For decades the FDA has had an uneven track record when it comes to administration of its compassionate use programs. Some examiners work heroically with families, physicians, and companies to get an experimental drug to patients who will otherwise die soon. Other examiners are callously wedded to their standard processes and will threaten companies if they dare to ask about a compassionate use exemption.
What’s worse is that compassionate use has become an entitlement of the Washington elite; for instance, if you are a relative of a member of Congress seeking a compassionate use exemption, you can expect that an FDA official will immediately call the company in question to demand that it submit and support an application for compassionate use. I was on the receiving end of those calls several times in the 1990s when my employer was in a final trial for an experimental anticoagulant, which at that time was uniquely life-saving for certain surgery patients allergic to heparin.
At any given point of time, there are thousands of patients like Jack Fowler who need a drug based on a clear mechanism of action that has a clean safety trial prior to a pivotal trial. Jack’s parents have declared that they would do what any decent parents would do, and they would sign a waiver of liability that would shield Shire from any lawsuit. A hospital ethics review board would have to review Jack’s particular case and determine that it is ethical for Jack’s doctor to prescribe the drug for him. If those things happen, there is a real chance Jack will live. If those things don’t happen, it is all but certain that Jack will die what all constitutional lawyers would consider a “cruel and unusual” death.

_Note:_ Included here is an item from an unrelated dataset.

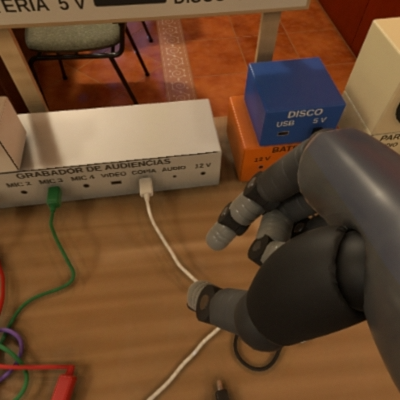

President Obama should end this standoff right now. First, he needs to call FDA commissioner Margaret Hamburg and make sure that there are no facts outside of the public domain that would make Jack Fowler a poor risk for a compassionate use exemption. Second, assuming that conversation goes as it most probably will, President Obama should ask Commissioner Hamburg to pick up the phone and call Shire’s new CEO, Dr. Flemming Ornskov, and tell him that whatever his nervous regulatory executives are telling him is untrue, and that the FDA would genuinely welcome their support of a compassionate use application for Jack Fowler.
Almost surely, that phone call will save Jack from a death penalty that is the indirect product of a nontransparent and unpredictably administered regulatory process. It is important, though, that President Obama not stop there; his time is too valuable to keep making these kinds of calls.
President Obama should have his lawyers draft an executive order that will keep sick children off Death Row. In that order he should direct the FDA to convene an advisory committee with several ethicists and a hefty dose of patient advocates to advise the FDA on a public list of experimental drugs presumptively approvable under the compassionate use exemption. The current compassionate use rules, which were thoughtfully revised under this administration, are fine as far as they go, but they do not address the nontransparency that enables unpredictable decisions that cause unnecessary deaths.
President Obama can do something heroic if he simply shows his respect for human life by directing that life-and-death decisions under his control are made openly, honestly, and compassionately. He does not need new legislation—it is just a question of using the authority he already has.
Surely, even with all our political divisions, every decent person in Washington can get behind saving the Jack Fowlers of our nation.
Michael Astrue served as HHS general counsel (1989-1992) and commissioner of Social Security (2007-2013). He was a senior vice president and then CEO of the rare disease company Transkaryotic Therapies from 2000-2005. He has not spoken directly or indirectly with Shire, the FDA, or the Fowlers about this case.